An embedder for an GRU module.

This class adds the following functionality to torch.nn.GRU:

  • Compatibility with TensorDict: the hidden states are reshaped to match the tensordict batch size.

  • Optional multi-step execution: with torch.nn, one has to choose between torch.nn.GRUCell and torch.nn.GRU, the former being compatible with single step inputs and the latter being compatible with multi-step. This class enables both usages.

After construction, the module is not set in recurrent mode, ie. it will expect single steps inputs.

If in recurrent mode, it is expected that the last dimension of the tensordict marks the number of steps. There is no constrain on the dimensionality of the tensordict (except that it must be greater than one for temporal inputs).

Parameters:

  • input_size – The number of expected features in the input x

  • hidden_size – The number of features in the hidden state h

  • num_layers – Number of recurrent layers. E.g., setting num_layers=2 would mean stacking two GRUs together to form a stacked GRU, with the second GRU taking in outputs of the first GRU and computing the final results. Default: 1

  • bias – If False, then the layer does not use bias weights. Default: True

  • dropout – If non-zero, introduces a Dropout layer on the outputs of each GRU layer except the last layer, with dropout probability equal to dropout. Default: 0

  • python_based – If True, will use a full Python implementation of the GRU cell. Default: False

  • recurrent_backend – backend used in recurrent mode when trajectories reset in the middle of a batch. "pad" keeps the existing split/pad strategy. "scan" uses a scan loop over the time dimension and avoids materializing padded trajectory chunks via hoptorch. "triton" (prototype, CUDA only) uses Triton kernels where available and otherwise preserves pad-backend recurrent semantics for dropout and bidirectional layers. "auto" uses "pad" in eager mode and "scan" when called under torch.compile(). Default: "pad".

  • recurrent_compute_dtype – dtype used for the recurrent matmul inside the "triton" backend (torch.float32 -> TF32 on H100, default; torch.bfloat16 -> bigger SMEM margin, lower precision). Ignored by the other backends. Default: torch.float32.

  • recurrent_recompute – when set to "full", trade extra compute for lower backward activation memory. For recurrent_backend="triton" this drops the per-step gate buffers (save_r/z/n/save_gh_n) from the autograd save set and replays the forward kernel during backward. For recurrent_backend="scan" this swaps the torch._higher_order_ops.scan HOP for a python time-loop wrapped with torch.utils.checkpoint.checkpoint(). Only "none" (default) and "full" are accepted; the "pad" backend rejects non-"none" values because cuDNN manages its own backward workspace. Default: "none".

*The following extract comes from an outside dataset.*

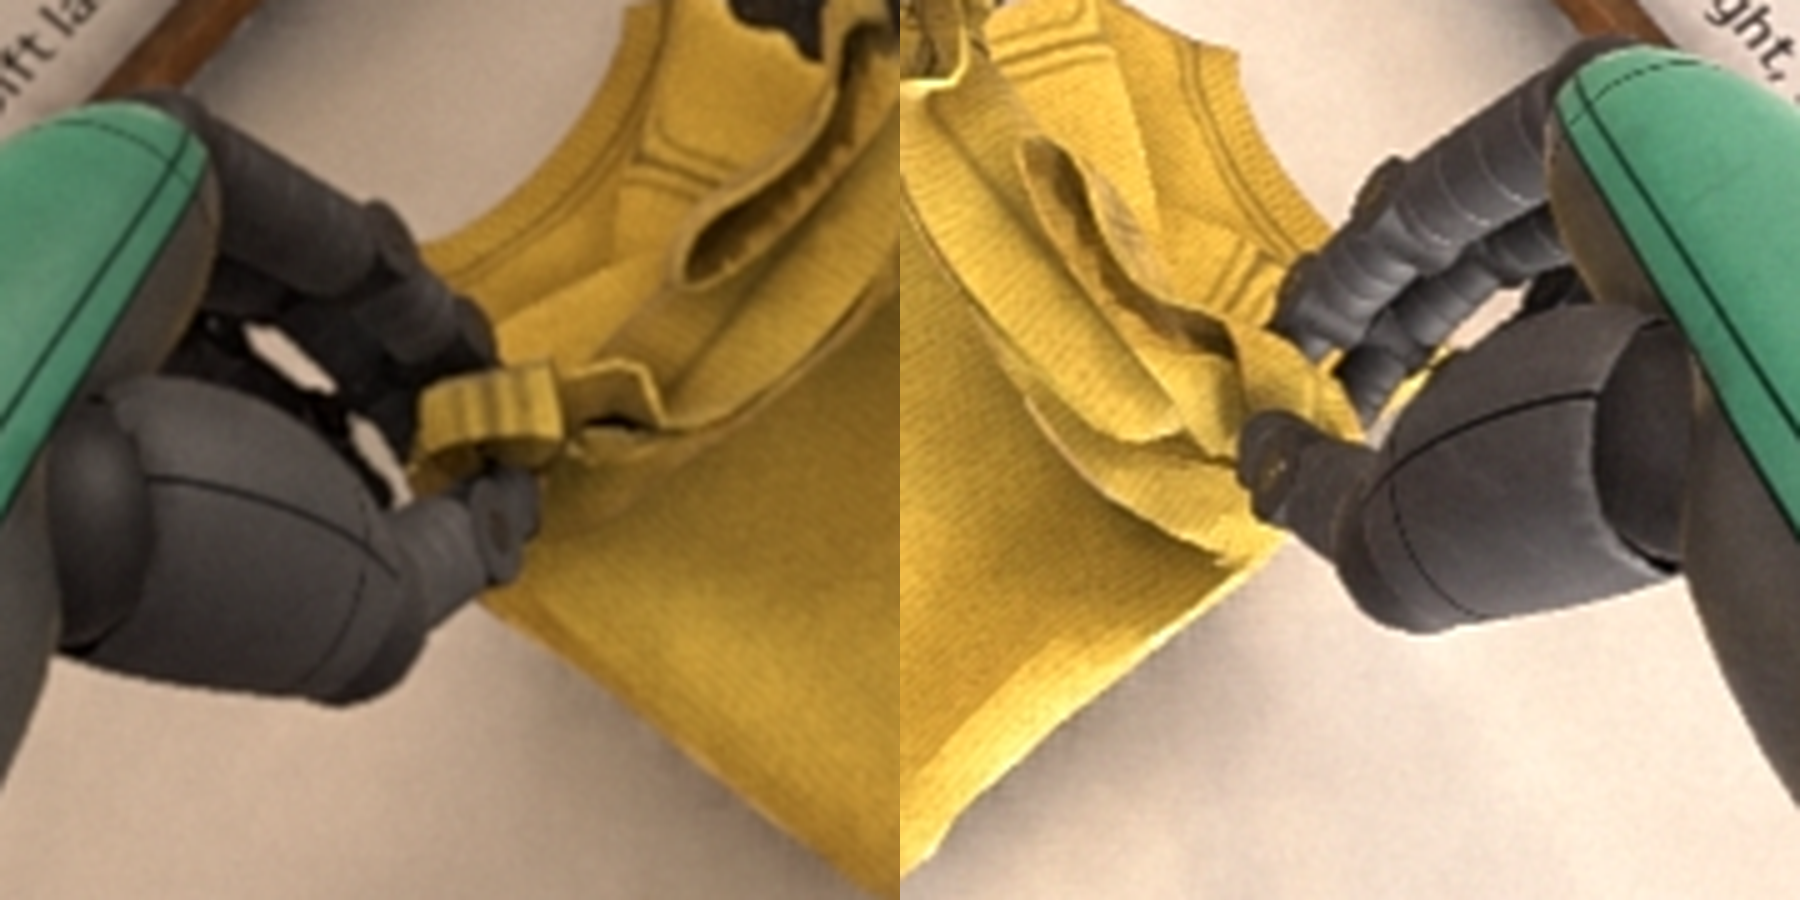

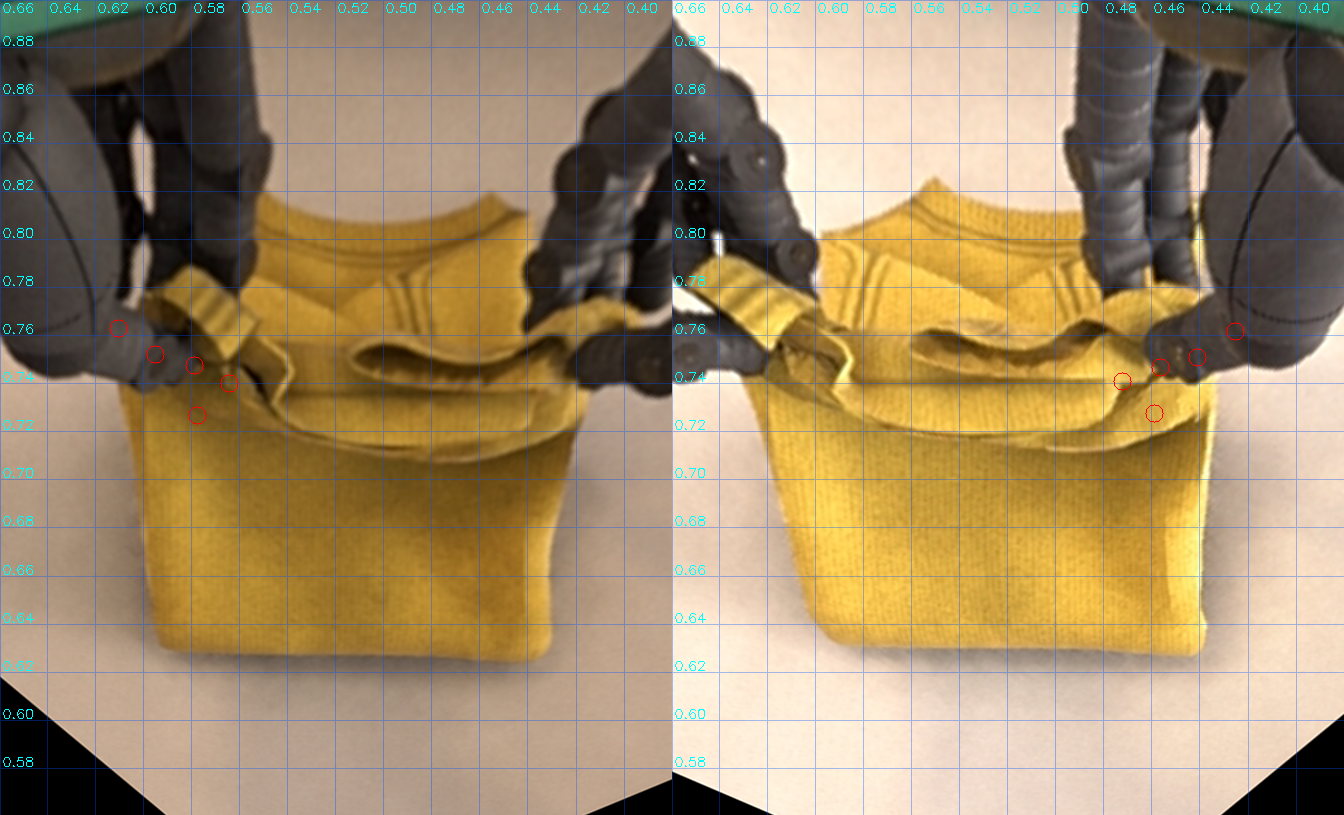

  • recurrent_matmul_precision – precision used by tl.dot inside the "triton" backend’s recurrent matmul (and the matching cuBLAS calls in the autograd wrapper). Concrete modes: "ieee" (full IEEE FP32, off tensor cores), "tf32" (matches cuDNN’s default, fastest on Ampere+), "tf32x3" (three-product compensated TF32, ~22 bits of mantissa on tensor cores). GPU-aware presets: "fast" (Ampere+ → "tf32", else "ieee") and "high-prec" (Ampere+ → "tf32x3", else "ieee"). Or "auto" to derive from torch.get_float32_matmul_precision() and the TORCHRL_RNN_PRECISION env var ("highest""ieee", "high""high-prec", "medium""fast"). See torchrl.modules.set_recurrent_matmul_precision(). Ignored by the other backends. Default: "auto".

Keyword Arguments:

  • in_key (str or tuple of str) – the input key of the module. Exclusive use with in_keys. If provided, the recurrent keys are assumed to be [“recurrent_state”] and the in_key will be appended before this.

  • in_keys (list of str) – a pair of strings corresponding to the input value and recurrent entry. Exclusive with in_key.

  • out_key (str or tuple of str) – the output key of the module. Exclusive use with out_keys. If provided, the recurrent keys are assumed to be [(“recurrent_state”)] and the out_key will be appended before these.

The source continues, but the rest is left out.